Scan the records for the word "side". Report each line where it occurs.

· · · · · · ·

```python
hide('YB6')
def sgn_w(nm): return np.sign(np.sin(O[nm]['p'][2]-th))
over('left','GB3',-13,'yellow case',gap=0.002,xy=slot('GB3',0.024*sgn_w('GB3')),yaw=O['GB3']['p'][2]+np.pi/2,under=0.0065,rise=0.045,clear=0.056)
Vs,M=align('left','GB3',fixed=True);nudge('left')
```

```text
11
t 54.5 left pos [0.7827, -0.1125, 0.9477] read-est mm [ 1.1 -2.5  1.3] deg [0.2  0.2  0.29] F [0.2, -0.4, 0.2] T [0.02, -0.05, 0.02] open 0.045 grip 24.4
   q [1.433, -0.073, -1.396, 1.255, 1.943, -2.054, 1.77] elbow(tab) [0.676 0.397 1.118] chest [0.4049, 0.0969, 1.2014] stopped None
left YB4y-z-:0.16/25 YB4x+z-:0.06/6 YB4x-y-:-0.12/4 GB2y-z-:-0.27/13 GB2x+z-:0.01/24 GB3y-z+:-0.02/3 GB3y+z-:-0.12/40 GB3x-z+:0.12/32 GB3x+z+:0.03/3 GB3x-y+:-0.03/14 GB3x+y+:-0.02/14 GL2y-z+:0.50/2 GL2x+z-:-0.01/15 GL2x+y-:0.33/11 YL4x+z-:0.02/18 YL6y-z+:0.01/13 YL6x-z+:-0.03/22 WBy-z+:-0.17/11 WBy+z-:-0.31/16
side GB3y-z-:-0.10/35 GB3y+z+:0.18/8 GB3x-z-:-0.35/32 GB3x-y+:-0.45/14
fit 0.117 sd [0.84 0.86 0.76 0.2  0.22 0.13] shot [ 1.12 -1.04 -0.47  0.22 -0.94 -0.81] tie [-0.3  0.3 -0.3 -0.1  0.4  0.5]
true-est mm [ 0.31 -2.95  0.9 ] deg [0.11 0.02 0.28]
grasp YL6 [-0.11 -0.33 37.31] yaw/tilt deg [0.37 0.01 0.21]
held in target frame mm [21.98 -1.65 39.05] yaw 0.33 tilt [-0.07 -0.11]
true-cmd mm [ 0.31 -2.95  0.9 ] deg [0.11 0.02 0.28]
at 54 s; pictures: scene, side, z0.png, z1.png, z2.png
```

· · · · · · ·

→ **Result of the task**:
side GB3y-z-:-0.10/35 GB3y+z+:0.18/8 GB3x-z-:-0.35/32 GB3x-y+:-0.45/14
at 54 s; pictures: scene, side, z0.png, z1.png, z2.png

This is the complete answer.